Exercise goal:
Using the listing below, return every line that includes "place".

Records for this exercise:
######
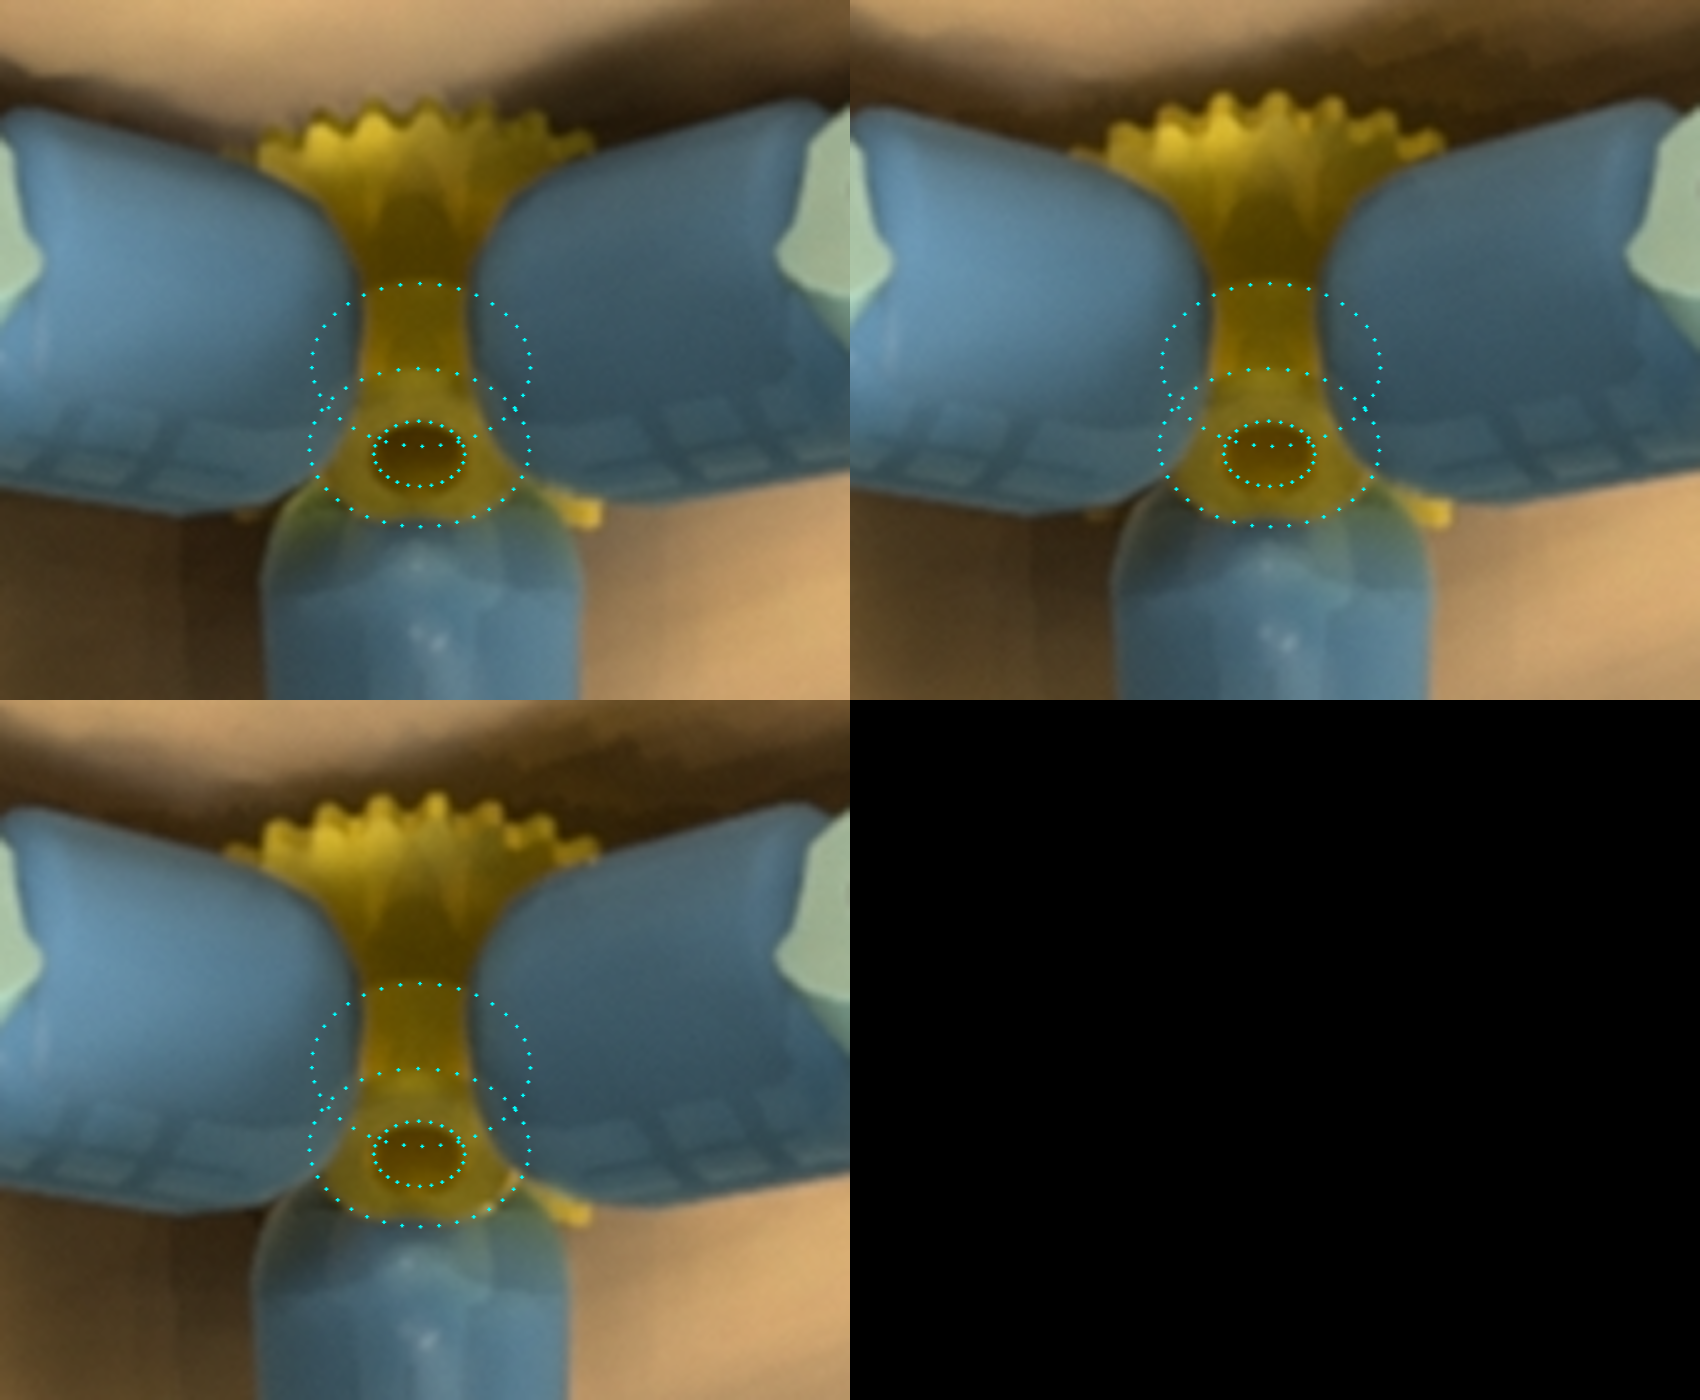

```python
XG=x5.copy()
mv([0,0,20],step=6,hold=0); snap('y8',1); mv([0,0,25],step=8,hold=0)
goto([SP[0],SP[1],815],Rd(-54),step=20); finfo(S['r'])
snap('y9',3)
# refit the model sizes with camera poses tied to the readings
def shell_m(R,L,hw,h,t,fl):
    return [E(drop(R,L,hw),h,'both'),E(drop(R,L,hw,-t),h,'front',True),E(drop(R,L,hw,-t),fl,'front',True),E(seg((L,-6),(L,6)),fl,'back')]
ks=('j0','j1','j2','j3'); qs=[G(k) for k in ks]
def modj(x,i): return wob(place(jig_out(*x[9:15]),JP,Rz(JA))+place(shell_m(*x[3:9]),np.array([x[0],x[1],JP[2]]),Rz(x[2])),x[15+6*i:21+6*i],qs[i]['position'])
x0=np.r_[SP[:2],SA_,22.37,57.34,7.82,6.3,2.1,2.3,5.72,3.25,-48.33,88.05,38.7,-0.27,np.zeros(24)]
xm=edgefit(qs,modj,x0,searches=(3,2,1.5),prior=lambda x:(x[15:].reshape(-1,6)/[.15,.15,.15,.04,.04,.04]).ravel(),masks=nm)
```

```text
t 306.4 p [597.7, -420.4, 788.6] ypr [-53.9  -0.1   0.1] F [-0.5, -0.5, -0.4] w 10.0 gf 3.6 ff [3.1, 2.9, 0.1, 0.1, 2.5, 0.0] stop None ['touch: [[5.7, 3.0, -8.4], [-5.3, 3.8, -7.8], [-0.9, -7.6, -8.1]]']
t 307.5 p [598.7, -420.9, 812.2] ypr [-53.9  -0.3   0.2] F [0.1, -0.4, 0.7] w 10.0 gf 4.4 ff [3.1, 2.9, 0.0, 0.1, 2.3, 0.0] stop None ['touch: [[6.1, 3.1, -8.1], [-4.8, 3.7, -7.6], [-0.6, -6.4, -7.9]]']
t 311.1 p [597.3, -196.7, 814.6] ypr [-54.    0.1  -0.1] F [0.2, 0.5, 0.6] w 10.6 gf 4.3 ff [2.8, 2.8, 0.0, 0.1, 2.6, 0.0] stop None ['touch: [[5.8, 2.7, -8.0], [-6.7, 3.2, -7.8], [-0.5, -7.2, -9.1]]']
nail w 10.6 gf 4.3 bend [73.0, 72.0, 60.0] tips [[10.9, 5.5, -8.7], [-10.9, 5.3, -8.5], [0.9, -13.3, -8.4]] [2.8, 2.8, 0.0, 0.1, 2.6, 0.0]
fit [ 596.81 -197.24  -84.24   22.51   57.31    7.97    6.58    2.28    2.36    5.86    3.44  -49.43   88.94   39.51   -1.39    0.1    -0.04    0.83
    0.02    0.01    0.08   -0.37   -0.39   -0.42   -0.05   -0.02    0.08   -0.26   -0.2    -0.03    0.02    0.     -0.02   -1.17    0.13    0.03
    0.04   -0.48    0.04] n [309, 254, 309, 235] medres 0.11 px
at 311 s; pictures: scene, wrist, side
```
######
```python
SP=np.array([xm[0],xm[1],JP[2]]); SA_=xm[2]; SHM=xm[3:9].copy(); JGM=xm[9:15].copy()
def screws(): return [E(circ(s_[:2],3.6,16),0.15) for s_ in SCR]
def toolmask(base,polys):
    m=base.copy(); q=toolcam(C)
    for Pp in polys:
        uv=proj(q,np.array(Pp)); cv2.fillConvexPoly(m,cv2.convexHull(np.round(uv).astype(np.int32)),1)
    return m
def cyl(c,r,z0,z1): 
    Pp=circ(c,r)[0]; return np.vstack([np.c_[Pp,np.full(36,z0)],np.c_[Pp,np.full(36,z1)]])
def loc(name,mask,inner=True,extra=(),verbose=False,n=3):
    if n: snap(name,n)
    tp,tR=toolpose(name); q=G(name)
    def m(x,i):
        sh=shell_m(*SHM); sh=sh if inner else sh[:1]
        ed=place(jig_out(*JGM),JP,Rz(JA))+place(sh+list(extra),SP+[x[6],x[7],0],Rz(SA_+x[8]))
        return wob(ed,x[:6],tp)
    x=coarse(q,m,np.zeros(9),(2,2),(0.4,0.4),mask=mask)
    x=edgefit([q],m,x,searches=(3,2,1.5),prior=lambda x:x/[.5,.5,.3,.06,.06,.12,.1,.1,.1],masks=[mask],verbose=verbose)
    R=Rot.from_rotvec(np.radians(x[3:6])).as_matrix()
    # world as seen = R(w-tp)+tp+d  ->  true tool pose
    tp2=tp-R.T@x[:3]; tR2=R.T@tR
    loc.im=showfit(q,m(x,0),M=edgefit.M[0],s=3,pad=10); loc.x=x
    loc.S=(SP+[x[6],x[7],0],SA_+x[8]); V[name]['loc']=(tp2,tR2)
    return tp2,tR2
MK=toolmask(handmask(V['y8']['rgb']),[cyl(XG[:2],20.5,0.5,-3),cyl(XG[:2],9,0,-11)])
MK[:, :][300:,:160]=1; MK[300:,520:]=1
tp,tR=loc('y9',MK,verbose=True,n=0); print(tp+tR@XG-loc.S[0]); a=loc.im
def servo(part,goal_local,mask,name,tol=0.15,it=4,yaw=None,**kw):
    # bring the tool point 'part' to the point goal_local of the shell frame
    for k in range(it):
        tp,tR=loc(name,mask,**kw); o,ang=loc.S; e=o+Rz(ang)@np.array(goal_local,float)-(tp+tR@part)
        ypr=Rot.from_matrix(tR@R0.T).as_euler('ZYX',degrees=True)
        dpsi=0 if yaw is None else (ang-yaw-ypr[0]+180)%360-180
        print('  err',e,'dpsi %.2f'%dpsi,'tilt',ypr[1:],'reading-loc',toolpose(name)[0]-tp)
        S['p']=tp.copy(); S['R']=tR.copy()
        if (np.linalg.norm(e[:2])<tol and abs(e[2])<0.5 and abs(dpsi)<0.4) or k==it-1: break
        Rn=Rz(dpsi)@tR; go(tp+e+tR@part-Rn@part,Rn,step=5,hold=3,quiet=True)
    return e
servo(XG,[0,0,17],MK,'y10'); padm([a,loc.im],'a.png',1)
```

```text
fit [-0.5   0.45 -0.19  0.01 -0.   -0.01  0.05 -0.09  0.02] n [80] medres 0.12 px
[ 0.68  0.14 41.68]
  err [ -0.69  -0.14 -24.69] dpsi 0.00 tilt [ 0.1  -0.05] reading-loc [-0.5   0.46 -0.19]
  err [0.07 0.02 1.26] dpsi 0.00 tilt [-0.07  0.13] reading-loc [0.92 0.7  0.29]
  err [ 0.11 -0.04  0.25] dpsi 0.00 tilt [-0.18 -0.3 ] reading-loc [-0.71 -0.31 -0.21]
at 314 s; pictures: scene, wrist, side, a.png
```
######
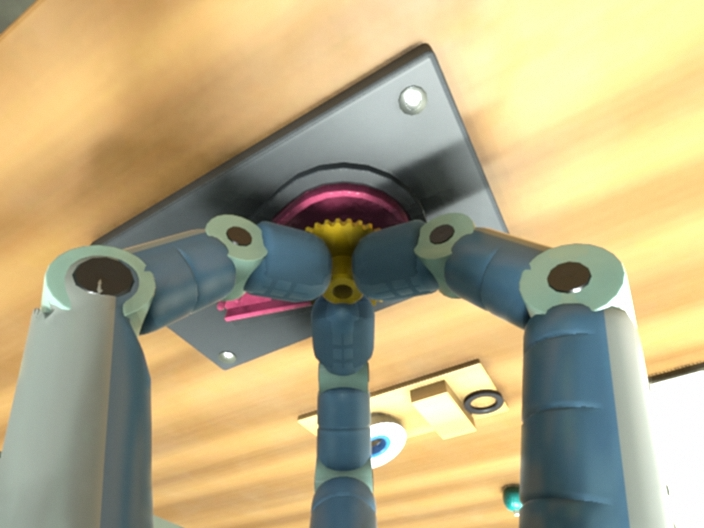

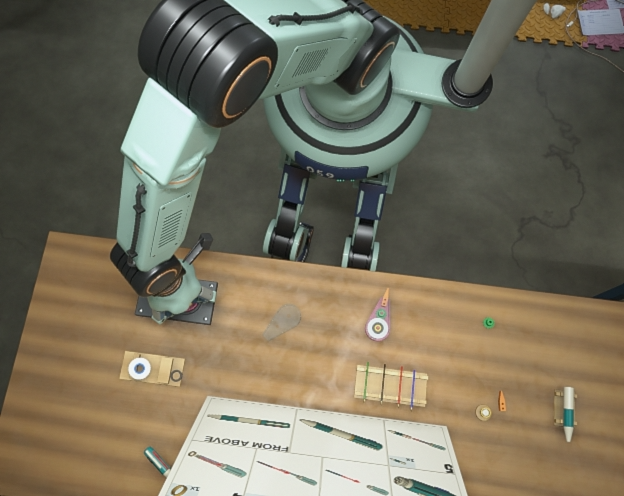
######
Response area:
def modj(x,i): return wob(place(jig_out(*x[9:15]),JP,Rz(JA))+place(shell_m(*x[3:9]),np.array([x[0],x[1],JP[2]]),Rz(x[2])),x[15+6*i:21+6*i],qs[i]['position'])
        ed=place(jig_out(*JGM),JP,Rz(JA))+place(sh+list(extra),SP+[x[6],x[7],0],Rz(SA_+x[8]))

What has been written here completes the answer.